The company also recently completed the sale of Union Station Hotel Nashville, Autograph Collection for $56 million, which equates to approximately $448,000 per room. “Year-to-date, we’ve completed $387 million of property sales, which significantly enhances our liquidity,” Martz noted.
Bortz noted that Pebblebrook is doing everything it can to accelerate the recovery process, “including hunting for additional contract business like airline crews, which we otherwise wouldn’t have previously taken due to lower rates. But for the next year or two, we believe they’ll be financially attractive in most situations.

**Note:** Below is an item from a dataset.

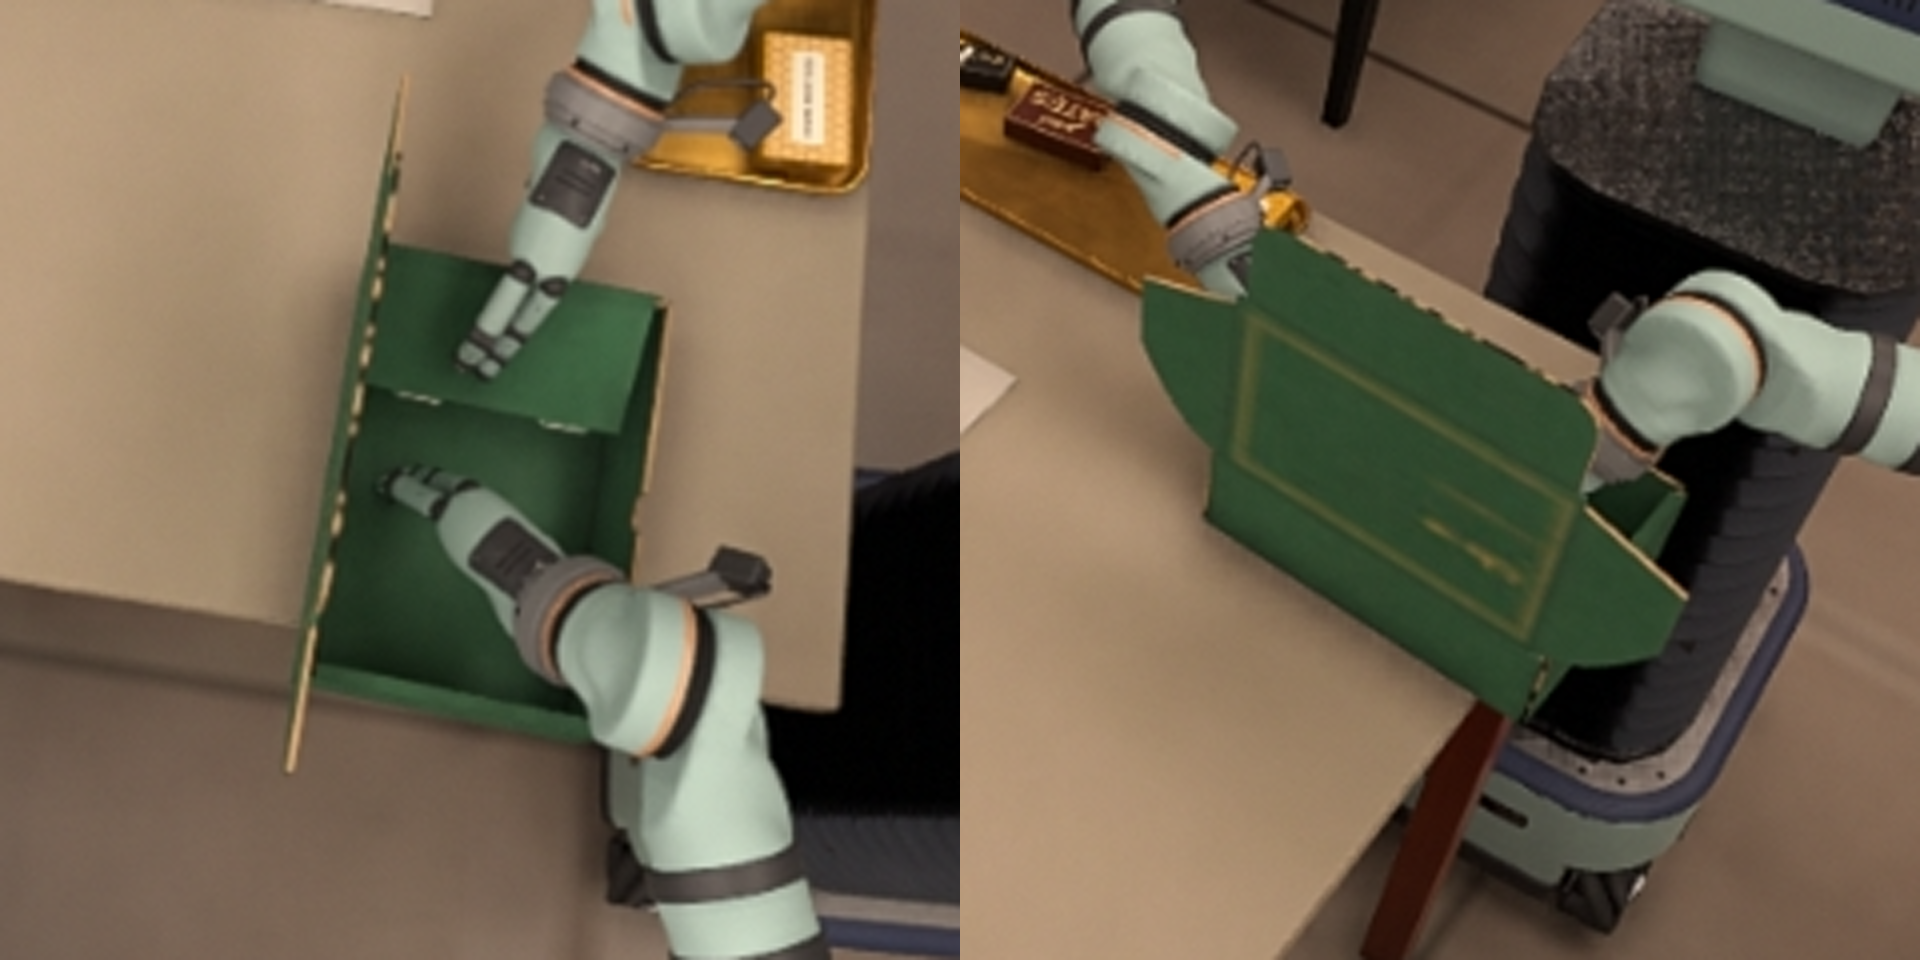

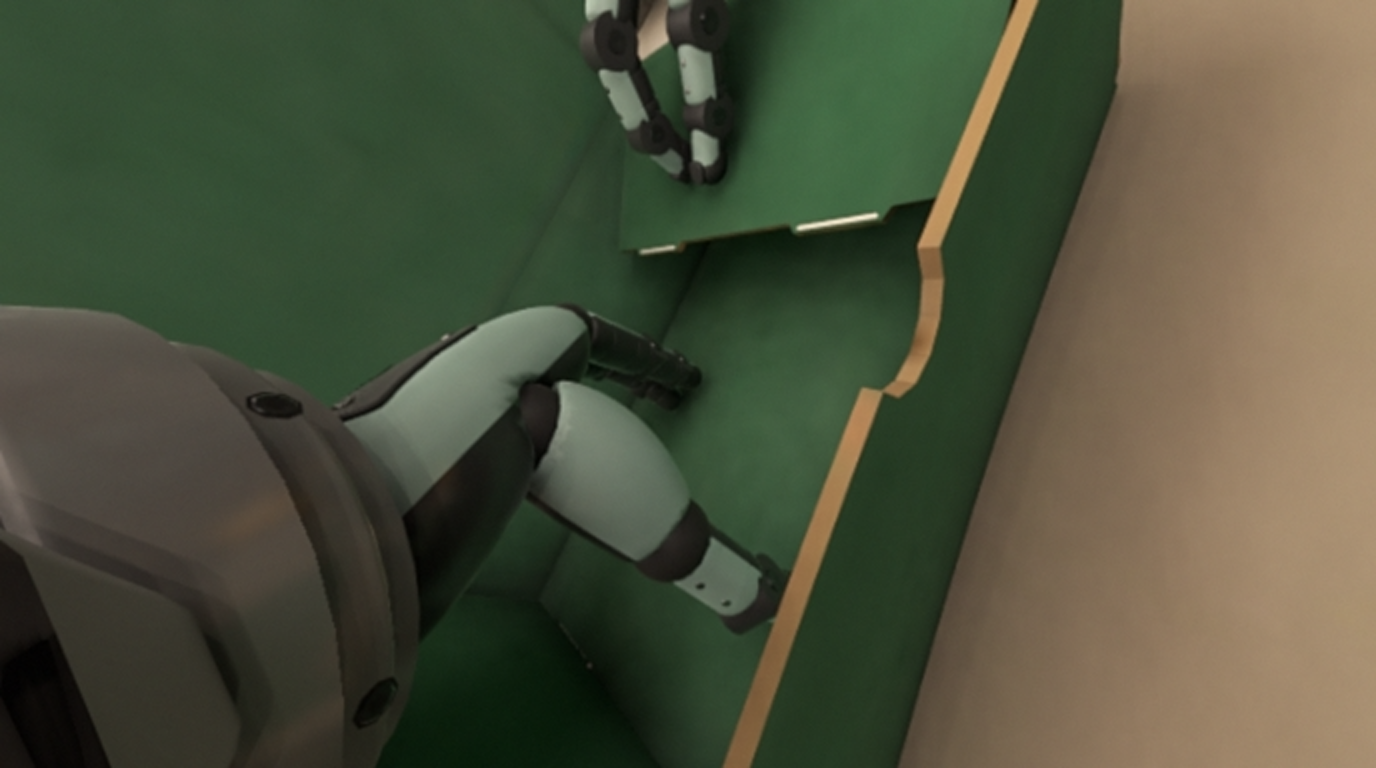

“We’ve also pursued and just successfully executed two separate large contracts for two different hotels in Boston with two different colleges to house a significant number of students for the fall semester,” he added. “Combined, these two contracts represent over 70,000 room nights and should reduce our cash burn at these properties by over $1.5 million a month through the end of 2020 on a combined basis, which should allow both properties to achieve either breakeven or to turn EBITDA positive, at least for the last four months of the year. Both of these could potentially be extended into the winter semester. And we also continue to pursue other nontraditional businesses business for our hotels.”
Looking toward the future, Bortz noted, “While significant uncertainty continues to exist, what has become clearer is that we should not expect any dramatic improvement in travel or the hotel business until our society is either more willing to make the relatively minor personal sacrifices necessary to mitigate the contagion, or our global society is successful in developing either treatment options to substantially mitigate health outcomes, or healthcare solutions that our population is willing to participate in—meaning even if there is an effective vaccine developed, that the vast majority of people must be willing to be vaccinated and do so as often as needed. We are, however, very encouraged by the pace and number of potential vaccines being developed and tested and the early results that have been disclosed so far.”